Действительность оказалась все же несколько пригляднее: цепей нигде не было видно, в зарешеченное окошечко, пусть и находившееся на высоте в полтора человеческих роста, скуповато проникал солнечный свет, камера была выложена тесаным камнем, как парижская мостовая, а вместо кучи соломы имелась широкая лежанка. Из мебели имелись еще стол и скамейка, а также лохань непонятного назначения, источавшая отвратительный запах.
Не ведая того, д'Артаньян повел себя так, как множество его предшественников: обошел камеру, обследовав с неистребимым любопытством новичка абсолютно все, что только можно было осмотреть и потрогать (за исключением, понятно, мерзкой лохани), добросовестно попытался допрыгнуть до зарешеченного окошечка (ничуть в том не преуспев), и в конце концов уселся на лежанку, охваченный крайне неприятным и тягостным чувством вольного доселе человека, чья свобода вдруг оказалась стеснена в четырех стенах независимо от его желаний. Только теперь до нашего героя дошло, что он всецело зависит от своих тюремщиков, которые могут принести еду, а могут и забыть, вообще отопрут дверь, когда им только заблагорассудится.
Он попытался было утешить себя напоминанием, что в подобном положении оказывались не просто благородные особы, а коронованные, но рассуждения эти были хороши тогда лишь, когда человек философствует над биографической книгой, пребывая на свободе.
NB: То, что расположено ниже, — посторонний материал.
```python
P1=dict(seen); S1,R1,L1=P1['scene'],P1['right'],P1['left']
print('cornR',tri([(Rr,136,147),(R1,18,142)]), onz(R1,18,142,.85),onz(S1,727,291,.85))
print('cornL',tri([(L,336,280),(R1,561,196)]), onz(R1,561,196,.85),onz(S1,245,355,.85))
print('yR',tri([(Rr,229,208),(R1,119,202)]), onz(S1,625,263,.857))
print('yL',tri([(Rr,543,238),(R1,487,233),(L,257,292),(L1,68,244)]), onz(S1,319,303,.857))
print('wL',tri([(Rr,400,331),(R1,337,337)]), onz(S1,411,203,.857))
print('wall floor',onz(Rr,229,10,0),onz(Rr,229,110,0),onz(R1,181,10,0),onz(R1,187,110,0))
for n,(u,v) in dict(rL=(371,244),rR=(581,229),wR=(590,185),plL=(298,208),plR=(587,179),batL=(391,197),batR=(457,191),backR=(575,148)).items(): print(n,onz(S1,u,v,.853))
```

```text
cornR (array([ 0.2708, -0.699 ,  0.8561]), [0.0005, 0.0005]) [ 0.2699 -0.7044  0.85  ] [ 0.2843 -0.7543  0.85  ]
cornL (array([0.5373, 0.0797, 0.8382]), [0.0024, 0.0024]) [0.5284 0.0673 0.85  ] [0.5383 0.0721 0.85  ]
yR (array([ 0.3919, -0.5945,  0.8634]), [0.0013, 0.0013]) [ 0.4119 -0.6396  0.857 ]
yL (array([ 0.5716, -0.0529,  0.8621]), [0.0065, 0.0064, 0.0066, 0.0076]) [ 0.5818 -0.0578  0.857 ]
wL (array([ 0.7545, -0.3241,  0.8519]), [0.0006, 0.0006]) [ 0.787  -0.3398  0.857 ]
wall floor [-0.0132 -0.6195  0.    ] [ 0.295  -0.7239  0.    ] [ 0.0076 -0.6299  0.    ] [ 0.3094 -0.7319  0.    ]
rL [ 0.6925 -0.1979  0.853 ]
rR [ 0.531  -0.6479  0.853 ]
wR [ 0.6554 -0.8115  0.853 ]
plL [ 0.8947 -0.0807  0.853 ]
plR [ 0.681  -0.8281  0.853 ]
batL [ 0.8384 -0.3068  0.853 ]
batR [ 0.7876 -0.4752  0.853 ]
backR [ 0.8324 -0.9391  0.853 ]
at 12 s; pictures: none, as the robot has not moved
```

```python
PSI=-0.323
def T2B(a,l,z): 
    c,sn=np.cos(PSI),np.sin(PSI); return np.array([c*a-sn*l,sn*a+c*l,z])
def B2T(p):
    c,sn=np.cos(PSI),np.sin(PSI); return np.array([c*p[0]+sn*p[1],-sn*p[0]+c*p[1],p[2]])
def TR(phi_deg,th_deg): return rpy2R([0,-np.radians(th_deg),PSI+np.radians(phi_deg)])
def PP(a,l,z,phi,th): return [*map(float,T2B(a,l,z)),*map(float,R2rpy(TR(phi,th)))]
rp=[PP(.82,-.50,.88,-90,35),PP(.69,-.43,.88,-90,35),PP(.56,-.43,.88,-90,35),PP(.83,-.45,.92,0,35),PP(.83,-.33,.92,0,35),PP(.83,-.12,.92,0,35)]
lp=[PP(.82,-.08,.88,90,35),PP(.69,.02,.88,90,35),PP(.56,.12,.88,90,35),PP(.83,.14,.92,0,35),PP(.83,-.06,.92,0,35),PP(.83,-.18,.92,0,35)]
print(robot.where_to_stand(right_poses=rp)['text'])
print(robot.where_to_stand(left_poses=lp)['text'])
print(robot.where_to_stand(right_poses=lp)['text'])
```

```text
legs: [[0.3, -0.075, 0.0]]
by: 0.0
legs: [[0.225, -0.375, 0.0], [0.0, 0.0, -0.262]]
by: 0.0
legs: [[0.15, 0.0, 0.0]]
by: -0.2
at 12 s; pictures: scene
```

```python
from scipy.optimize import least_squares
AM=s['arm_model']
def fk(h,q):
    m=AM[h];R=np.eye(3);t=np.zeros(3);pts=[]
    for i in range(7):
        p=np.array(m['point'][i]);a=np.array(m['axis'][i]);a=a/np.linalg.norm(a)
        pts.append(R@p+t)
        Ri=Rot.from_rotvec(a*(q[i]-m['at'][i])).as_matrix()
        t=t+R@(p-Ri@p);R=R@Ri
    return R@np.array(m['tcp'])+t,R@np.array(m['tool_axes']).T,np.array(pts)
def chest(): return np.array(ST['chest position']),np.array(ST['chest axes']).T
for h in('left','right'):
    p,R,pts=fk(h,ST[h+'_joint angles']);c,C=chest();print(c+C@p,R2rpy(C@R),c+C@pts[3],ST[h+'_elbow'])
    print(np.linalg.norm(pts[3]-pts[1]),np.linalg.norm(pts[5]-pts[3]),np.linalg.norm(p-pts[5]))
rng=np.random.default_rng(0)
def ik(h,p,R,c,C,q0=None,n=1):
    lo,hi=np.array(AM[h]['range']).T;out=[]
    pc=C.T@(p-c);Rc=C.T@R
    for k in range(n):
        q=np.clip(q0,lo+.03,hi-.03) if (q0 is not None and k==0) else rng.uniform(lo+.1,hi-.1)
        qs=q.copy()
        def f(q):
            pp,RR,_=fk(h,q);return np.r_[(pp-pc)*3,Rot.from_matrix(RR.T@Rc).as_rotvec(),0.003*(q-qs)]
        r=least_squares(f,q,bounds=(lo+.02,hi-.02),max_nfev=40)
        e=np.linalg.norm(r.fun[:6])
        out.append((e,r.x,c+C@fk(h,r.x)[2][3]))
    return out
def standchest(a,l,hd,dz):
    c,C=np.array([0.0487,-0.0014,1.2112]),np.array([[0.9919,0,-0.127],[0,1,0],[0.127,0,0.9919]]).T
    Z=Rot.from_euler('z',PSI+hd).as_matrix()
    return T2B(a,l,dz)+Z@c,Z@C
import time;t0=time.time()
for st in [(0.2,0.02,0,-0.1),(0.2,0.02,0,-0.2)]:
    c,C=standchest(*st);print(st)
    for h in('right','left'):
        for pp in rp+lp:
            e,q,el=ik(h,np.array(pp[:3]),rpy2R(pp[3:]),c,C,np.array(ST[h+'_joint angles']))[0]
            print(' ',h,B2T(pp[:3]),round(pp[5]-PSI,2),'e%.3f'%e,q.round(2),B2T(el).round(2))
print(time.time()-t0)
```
Когда же усядешься на жестких неструганых досках тюремной лежанки, не обремененной не то что подобием постели, но даже и пресловутой соломой, мысль о предшественниках, пусть и коронованных, не придает душевного спокойствия…
Откуда-то из угла выскочила жирная крыса, проворно пересекла мощеный пол по диагонали и уселась в двух шагах от д'Артаньяна столь непринужденно, будто фамильярно набивалась в друзья. Гасконец шикнул на нее, топнув ботфортом, — и крыса, оскорбленная в лучших чувствах, не спеша поплелась назад в угол, выражая всем своим видом удрученность оттого, что ее обществом так решительно пренебрегали.
От яростного отчаяния у д'Артаньяна родилась было блестящая идея — схватить скамейку и дубасить ею в дверь, чтобы явились тюремщики и внесли в его жизнь хоть какую-то определенность. Однако здешние архитекторы, должно быть, давным-давно предусмотрели такие побуждения у своих постояльцев и приняли соответствующие меры: и скамейка, и стол оказались намертво прикреплены к полу с помощью ржавых железных скоб и барочных гвоздей. Одна лишь непонятная лохань годилась в качестве стенобитного орудия, поскольку стояла свободно, но взять ее в руки было выше сил гасконца.
Он встрепенулся, заслышав, как прежние звуки повторились в обратной последовательности: сначала с хрустом повернулся ключ в замке, потом заскрежетал отпираемый засов и, наконец, с пронзительным скрипом распахнулась дверь.
Первыми в камеру вошли два стражника с алебардами и заняли места по обе стороны стола. Следом появился обтрепанный писец, вмиг разложивший на столе бумаги и утвердивший на нем огромную медную чернильницу. Когда все приготовления были закончены, в камеру с величественным видом небожителя вошел пожилой полицейский комиссар в черной судейской мантии, с бесцветными глазами и черепашьей шеей, предосудительно торчавшей из черного засаленного воротника. Усевшись за стол напротив д'Артаньяна, он огляделся со столь подозрительным и унылым видом, словно полагал решительно всех вокруг, в том числе своего писца и стражников, закоснелыми злодеями, скрывавшимися от кары исключительно благодаря своей недюжинной пронырливости.